Da noi in Italia le notizie faticano a uscire. Tocca ai quotidiani argentini parlare dell’industriale bresciano che dal 2010 è riparato in Cile. Lui è Fabio Mascialino, ex titolare della società Omb di Brescia: l’azienda produce macchine per il compostaggio dei rifiuti. Mascialino è già lontano quando nel maggio 2011 il procuratore aggiunto Alberto Caperna comincia a occuparsi della sua società per un caso di corruzione a Roma: si tratta di anomalie nelle gare di appalto per la fornitura all’Ama di spazzatrici, camion e cassonetti della Omb. La società nel 2009 è stata rilevata dal Comune di Brescia. Ma quello che si apre di fronte a Caperna è un abisso: gli imputati nel corso del processo cominciano a parlare di materiali nucleari diretti all’Iran tramite l’Argentina e il Venezuela. I materiali verrebbero trasferiti insieme alle macchine dell’Omb, nel traffico sarebbero coinvolti imprenditori, politici e militari italiani. Secondo il procedimento, Fabio Mascialino avrebbe usato società off shore uruguaiane, panamensi, cilene, olandesi e spagnole. Tutte utilizzate per supposti affari legati al trasferimento illegale di tecnologie nucleari. Mascialino viene indagato per frode, ma Caperna non riesce ad andare fino in fondo: il 14 ottobre 2012 muore d’infarto. La famiglia del magistrato chiede l’autopsia: la conferma del decesso per arresto cardiaco arriva subito. Da noi della vicenda nucleare non parla nessuno.

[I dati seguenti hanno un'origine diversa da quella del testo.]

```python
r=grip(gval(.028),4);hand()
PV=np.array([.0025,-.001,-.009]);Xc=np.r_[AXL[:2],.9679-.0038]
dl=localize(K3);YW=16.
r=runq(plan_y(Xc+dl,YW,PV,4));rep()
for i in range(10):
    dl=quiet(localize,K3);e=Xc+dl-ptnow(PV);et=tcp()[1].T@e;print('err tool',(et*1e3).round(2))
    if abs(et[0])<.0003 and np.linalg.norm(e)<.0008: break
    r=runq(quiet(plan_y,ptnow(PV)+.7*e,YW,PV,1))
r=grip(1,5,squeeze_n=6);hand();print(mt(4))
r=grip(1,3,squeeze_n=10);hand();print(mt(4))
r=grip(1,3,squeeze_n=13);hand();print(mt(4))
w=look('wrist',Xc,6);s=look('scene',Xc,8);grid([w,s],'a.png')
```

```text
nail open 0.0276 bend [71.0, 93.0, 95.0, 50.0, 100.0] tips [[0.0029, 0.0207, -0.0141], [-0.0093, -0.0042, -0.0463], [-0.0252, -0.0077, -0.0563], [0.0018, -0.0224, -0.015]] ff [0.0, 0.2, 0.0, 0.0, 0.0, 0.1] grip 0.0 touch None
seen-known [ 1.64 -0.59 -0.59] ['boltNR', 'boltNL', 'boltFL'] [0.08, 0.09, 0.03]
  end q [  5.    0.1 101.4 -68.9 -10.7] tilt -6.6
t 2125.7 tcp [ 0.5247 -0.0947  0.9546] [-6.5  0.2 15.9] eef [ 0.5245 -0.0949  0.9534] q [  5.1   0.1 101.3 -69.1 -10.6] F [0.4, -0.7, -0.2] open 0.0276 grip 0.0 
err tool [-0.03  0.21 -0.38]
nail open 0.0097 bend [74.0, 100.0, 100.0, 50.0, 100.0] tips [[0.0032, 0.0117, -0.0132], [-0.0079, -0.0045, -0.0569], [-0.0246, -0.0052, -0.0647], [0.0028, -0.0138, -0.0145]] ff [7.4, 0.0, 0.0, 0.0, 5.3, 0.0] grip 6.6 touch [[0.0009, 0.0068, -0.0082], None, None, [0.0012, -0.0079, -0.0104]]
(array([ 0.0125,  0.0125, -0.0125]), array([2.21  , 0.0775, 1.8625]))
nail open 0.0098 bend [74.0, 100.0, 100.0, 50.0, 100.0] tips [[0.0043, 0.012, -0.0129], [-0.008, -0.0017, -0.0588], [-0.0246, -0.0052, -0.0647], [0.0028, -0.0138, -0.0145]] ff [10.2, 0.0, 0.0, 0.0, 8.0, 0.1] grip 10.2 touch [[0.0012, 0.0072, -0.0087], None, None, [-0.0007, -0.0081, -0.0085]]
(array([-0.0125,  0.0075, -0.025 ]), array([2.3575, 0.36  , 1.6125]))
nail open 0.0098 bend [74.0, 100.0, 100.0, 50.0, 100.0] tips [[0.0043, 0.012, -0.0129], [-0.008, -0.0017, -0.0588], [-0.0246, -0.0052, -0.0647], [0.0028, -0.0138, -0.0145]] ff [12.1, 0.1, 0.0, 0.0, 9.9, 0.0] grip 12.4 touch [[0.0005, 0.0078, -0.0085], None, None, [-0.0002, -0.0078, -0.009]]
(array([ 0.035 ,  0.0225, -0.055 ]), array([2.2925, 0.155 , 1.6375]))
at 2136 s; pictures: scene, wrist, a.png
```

Nel maggio del 2018 l’Agenzia internazionale per l’atomica torna a parlare di mancanza di sicurezza nell’impianto di Kinshasa. Sì, ancora una volta. Pochi mesi dopo vengono sospese le esportazioni di cobalto dalla miniera del Katanga: il materiale contiene quantità di uranio superiori alle leggi internazionali. Ed è in questi ultimi mesi del 2019 che le esportazioni di cobalto hanno ripreso il loro corso di sempre.

Nel silenzio abissale confidiamo in Dibba

Il Congo è ancora al centro degli affari nucleari, almeno quanto l’Iran. Confidiamo in Di Battista, nei suoi viaggi e nel suo libro da Teheran: quando avremo il coraggio di fare luce su questi traffici che percorrono il nostro paese da decenni nel silenzio di tutti?